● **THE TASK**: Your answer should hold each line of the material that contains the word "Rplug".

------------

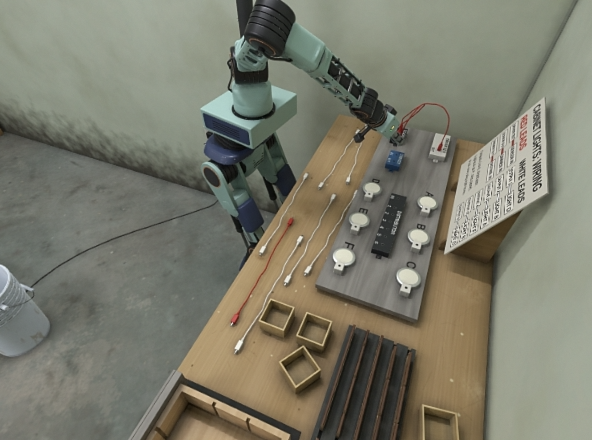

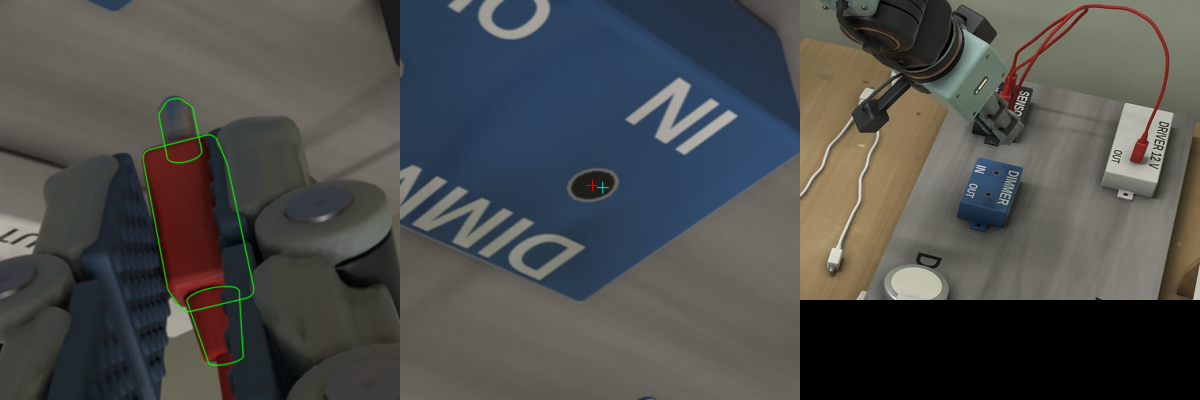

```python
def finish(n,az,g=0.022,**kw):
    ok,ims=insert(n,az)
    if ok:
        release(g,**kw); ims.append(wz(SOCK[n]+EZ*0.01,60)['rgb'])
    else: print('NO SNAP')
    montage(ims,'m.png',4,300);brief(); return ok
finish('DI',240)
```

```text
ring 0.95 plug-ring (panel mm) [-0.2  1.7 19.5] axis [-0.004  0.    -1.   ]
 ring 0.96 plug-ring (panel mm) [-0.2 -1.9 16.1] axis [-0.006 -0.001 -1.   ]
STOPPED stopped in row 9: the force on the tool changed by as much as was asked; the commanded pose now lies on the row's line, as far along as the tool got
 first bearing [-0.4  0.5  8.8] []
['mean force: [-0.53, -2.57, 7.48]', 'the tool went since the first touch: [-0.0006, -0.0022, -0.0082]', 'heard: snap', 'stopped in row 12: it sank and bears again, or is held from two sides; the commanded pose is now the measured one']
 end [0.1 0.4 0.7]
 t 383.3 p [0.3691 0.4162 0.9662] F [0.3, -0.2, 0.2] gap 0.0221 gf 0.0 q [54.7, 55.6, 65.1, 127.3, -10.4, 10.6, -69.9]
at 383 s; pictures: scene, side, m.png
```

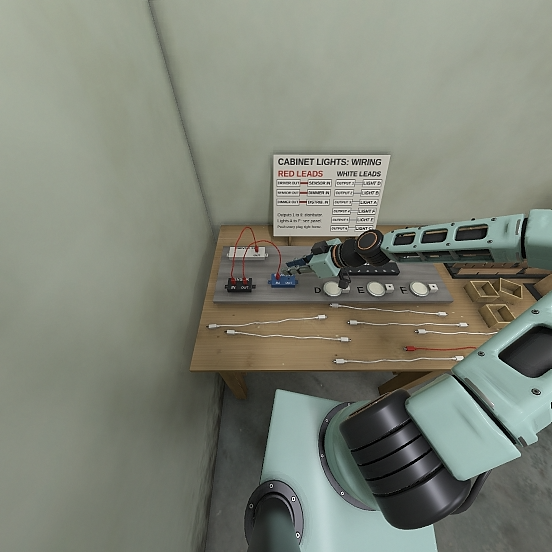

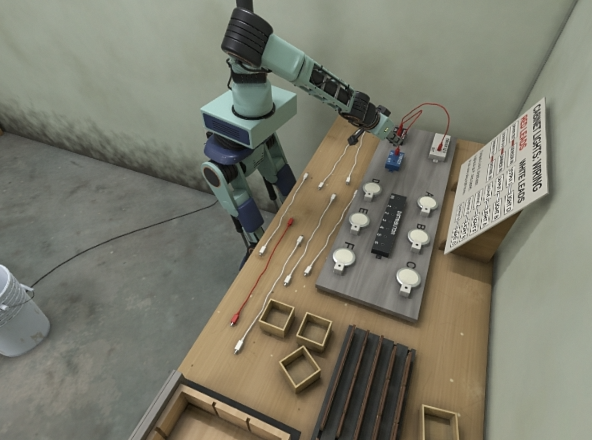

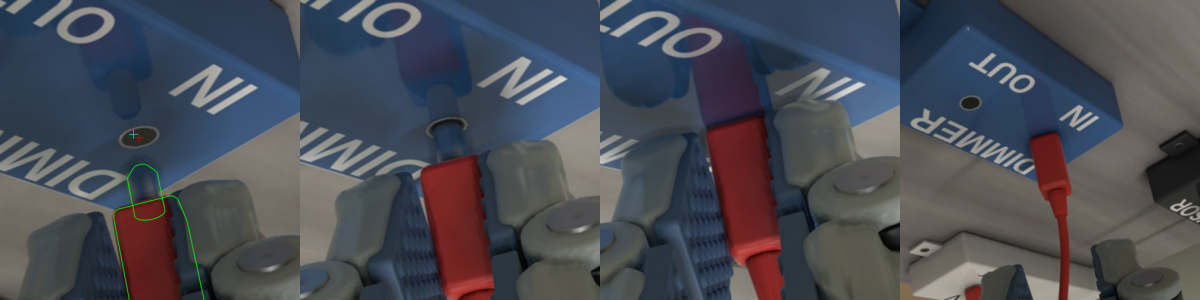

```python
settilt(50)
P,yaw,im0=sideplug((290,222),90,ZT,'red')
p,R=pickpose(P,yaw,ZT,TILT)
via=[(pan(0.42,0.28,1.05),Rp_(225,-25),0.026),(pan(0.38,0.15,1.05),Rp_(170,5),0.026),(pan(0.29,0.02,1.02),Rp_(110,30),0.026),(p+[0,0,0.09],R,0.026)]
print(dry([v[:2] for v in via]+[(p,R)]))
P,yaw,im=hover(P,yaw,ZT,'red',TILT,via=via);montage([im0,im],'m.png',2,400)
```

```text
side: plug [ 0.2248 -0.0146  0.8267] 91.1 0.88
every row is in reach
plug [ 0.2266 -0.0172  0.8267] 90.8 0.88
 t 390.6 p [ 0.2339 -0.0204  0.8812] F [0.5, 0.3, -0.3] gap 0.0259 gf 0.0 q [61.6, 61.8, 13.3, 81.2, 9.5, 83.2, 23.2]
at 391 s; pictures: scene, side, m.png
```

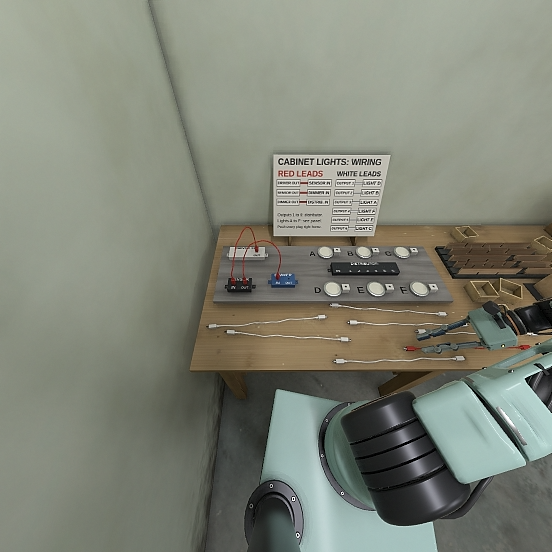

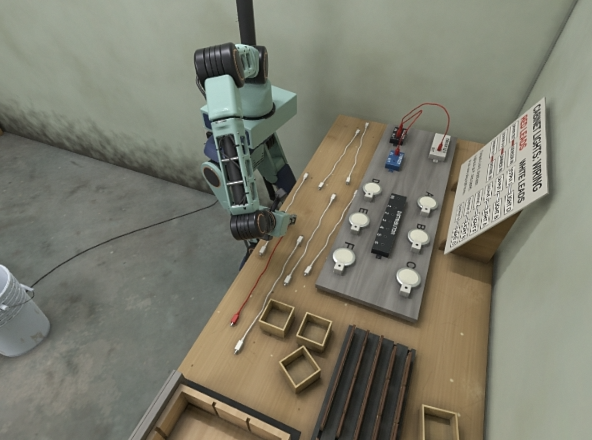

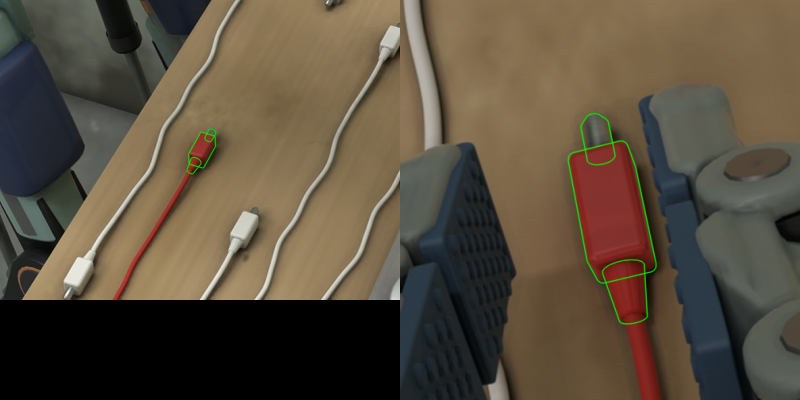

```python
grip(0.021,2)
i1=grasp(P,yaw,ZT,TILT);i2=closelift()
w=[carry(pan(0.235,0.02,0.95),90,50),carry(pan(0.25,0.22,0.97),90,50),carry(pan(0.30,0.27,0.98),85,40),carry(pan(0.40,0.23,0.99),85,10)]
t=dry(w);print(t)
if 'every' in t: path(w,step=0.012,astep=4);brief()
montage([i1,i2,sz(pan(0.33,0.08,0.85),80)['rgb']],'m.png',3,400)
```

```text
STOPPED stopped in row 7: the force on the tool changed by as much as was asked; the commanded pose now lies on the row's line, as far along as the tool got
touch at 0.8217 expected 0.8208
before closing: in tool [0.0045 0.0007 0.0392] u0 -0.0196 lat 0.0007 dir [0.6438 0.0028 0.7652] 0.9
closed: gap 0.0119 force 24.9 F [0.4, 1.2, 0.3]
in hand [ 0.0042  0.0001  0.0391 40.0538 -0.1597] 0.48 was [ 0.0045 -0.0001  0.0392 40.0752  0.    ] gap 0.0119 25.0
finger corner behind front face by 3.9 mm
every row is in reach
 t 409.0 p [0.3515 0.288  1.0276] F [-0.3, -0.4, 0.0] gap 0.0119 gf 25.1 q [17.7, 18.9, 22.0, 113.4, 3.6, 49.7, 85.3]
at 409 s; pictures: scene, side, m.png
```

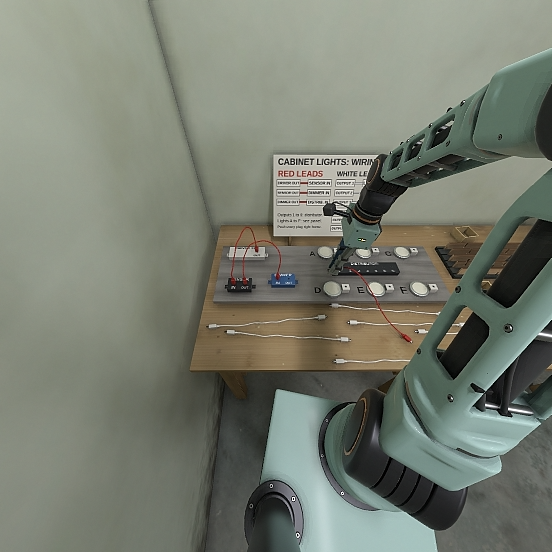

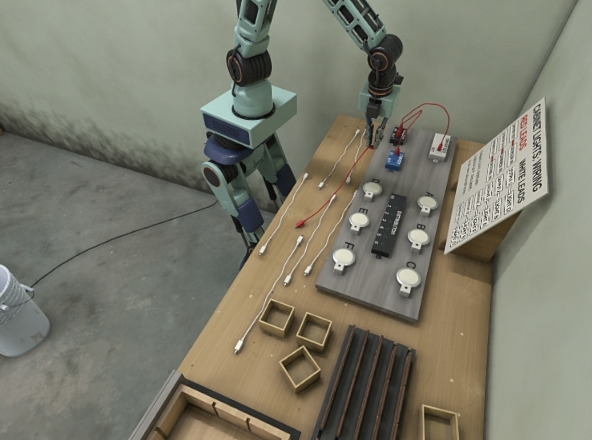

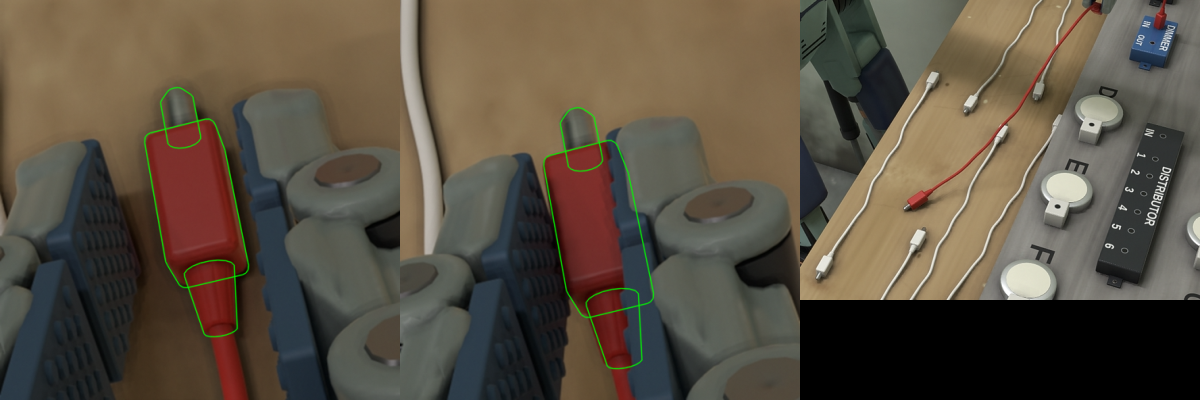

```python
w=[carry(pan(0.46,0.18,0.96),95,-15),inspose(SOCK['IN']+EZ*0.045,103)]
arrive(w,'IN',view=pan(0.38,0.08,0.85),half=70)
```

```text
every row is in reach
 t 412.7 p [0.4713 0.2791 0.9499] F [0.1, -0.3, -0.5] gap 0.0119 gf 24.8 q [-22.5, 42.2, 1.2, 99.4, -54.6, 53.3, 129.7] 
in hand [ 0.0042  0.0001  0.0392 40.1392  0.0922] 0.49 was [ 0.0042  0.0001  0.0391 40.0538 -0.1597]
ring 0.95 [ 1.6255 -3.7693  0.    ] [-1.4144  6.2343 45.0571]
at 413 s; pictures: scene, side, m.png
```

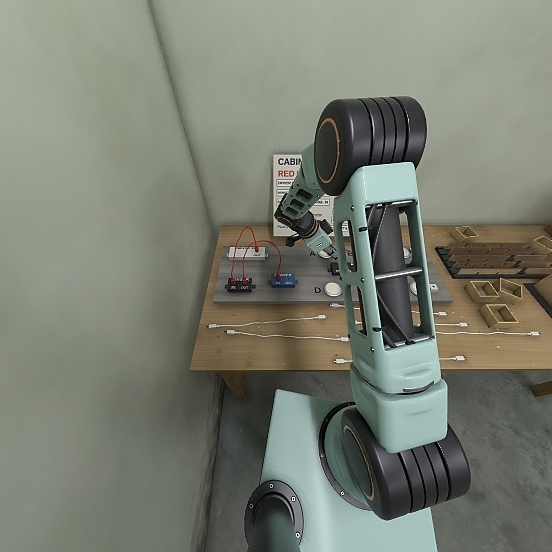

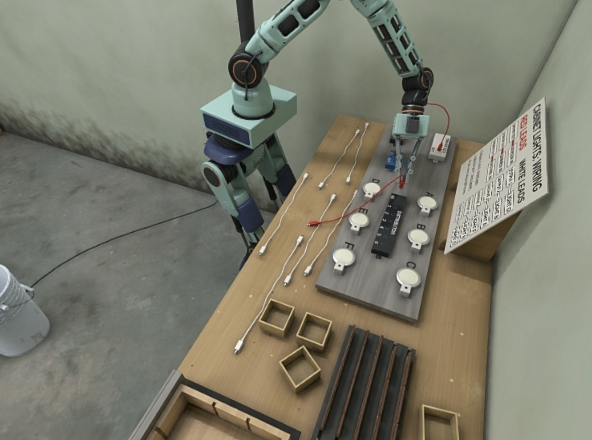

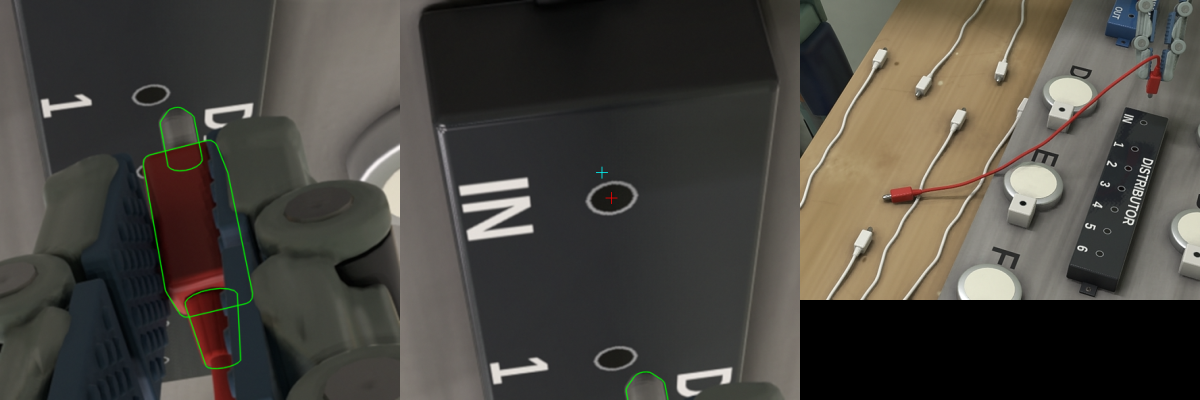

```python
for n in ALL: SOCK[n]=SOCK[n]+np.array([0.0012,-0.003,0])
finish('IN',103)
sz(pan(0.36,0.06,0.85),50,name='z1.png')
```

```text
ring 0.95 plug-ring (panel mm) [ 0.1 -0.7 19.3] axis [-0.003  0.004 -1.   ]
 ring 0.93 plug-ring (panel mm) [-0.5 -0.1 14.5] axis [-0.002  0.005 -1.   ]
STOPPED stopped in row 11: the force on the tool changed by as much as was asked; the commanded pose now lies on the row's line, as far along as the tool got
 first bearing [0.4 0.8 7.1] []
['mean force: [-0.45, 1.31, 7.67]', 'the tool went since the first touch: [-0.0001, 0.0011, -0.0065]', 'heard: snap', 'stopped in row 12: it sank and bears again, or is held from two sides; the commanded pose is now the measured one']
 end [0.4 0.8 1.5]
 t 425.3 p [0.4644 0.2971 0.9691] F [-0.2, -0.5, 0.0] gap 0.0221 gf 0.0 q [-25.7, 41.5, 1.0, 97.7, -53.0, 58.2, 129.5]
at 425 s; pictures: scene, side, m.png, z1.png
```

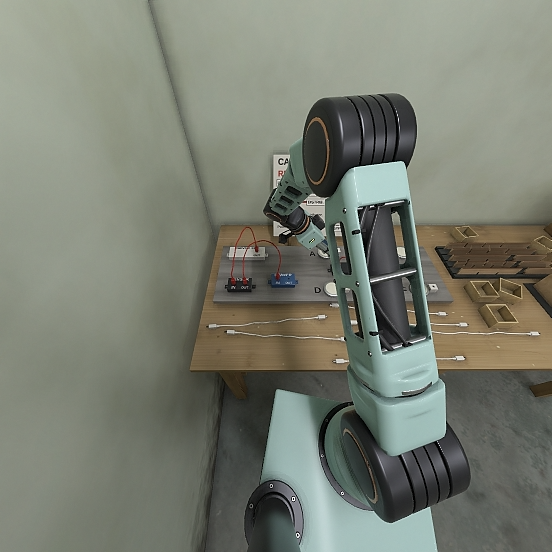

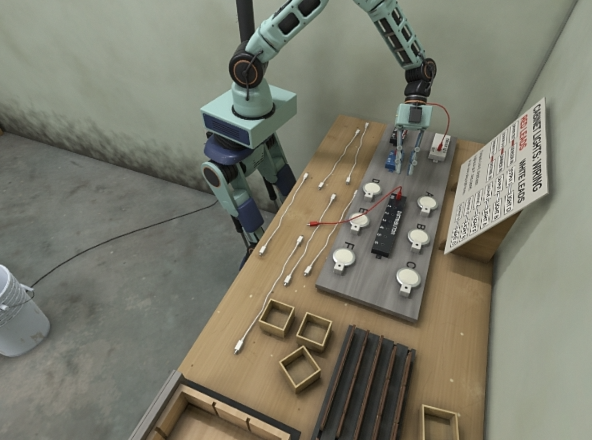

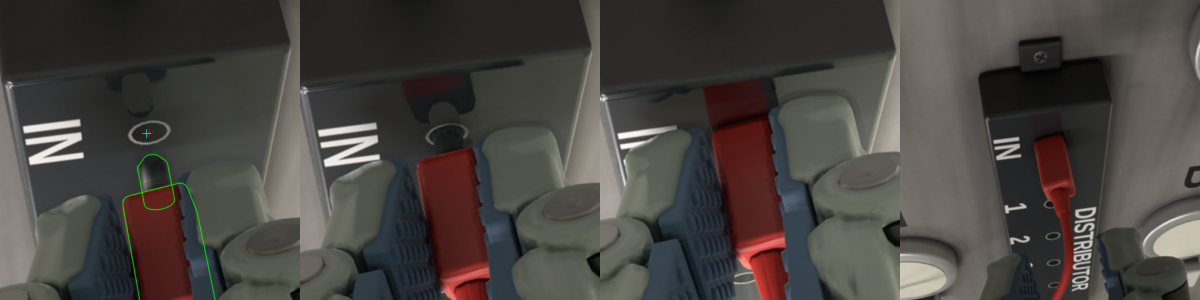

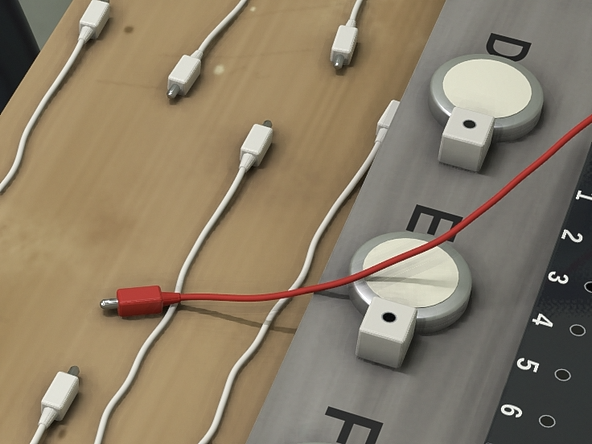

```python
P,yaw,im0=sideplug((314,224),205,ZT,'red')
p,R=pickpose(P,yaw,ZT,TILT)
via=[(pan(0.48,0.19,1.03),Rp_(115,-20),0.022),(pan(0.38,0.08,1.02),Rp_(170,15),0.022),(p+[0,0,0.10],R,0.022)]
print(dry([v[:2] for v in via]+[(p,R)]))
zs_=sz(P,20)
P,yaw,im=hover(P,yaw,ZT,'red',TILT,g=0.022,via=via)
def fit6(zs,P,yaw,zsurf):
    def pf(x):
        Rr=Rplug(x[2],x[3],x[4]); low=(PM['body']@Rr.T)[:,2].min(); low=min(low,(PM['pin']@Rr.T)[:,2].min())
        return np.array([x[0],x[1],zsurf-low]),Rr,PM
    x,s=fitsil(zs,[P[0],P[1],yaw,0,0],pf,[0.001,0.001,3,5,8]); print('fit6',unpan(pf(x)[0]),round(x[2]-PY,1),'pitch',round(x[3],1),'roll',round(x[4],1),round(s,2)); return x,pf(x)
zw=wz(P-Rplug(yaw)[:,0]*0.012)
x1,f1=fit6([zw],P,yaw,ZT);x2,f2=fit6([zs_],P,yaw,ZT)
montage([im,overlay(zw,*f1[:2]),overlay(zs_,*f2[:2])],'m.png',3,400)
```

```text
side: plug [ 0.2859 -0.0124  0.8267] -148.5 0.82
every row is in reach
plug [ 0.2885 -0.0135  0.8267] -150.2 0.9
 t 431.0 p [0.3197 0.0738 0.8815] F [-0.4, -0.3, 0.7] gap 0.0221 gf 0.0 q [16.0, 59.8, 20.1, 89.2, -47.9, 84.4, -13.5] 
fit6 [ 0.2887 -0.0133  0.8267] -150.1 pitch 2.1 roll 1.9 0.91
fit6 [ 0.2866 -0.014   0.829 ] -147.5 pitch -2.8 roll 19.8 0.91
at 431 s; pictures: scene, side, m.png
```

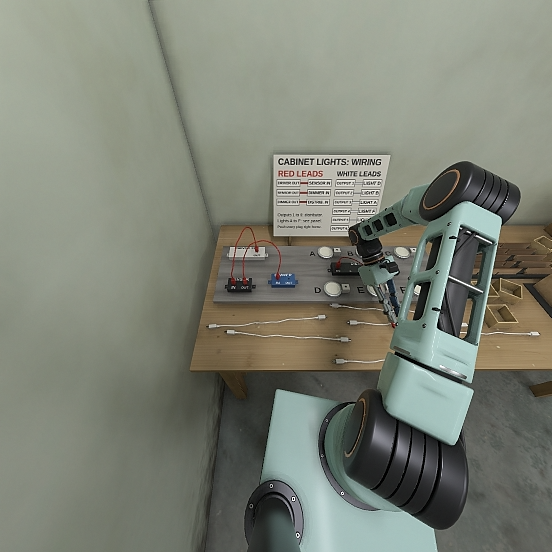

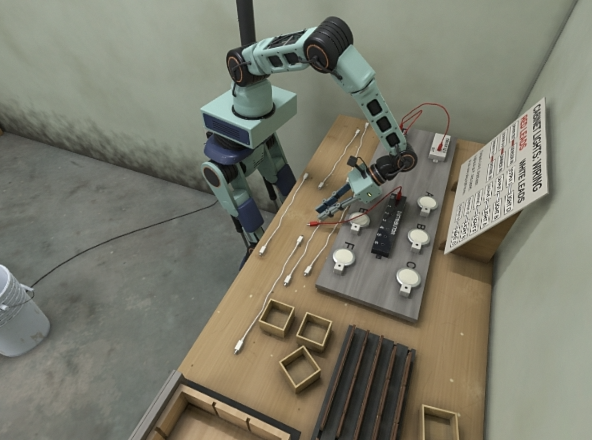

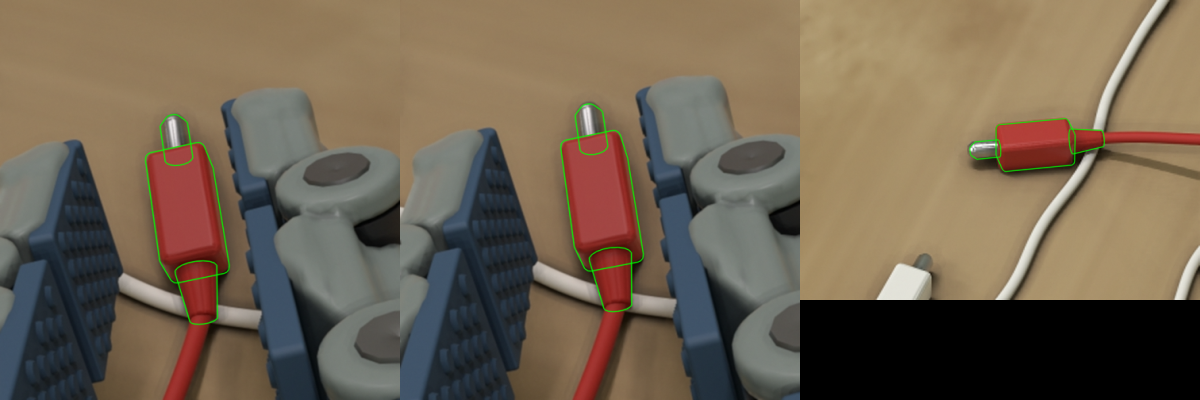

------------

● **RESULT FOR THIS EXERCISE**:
        Rr=Rplug(x[2],x[3],x[4]); low=(PM['body']@Rr.T)[:,2].min(); low=min(low,(PM['pin']@Rr.T)[:,2].min())
zw=wz(P-Rplug(yaw)[:,0]*0.012)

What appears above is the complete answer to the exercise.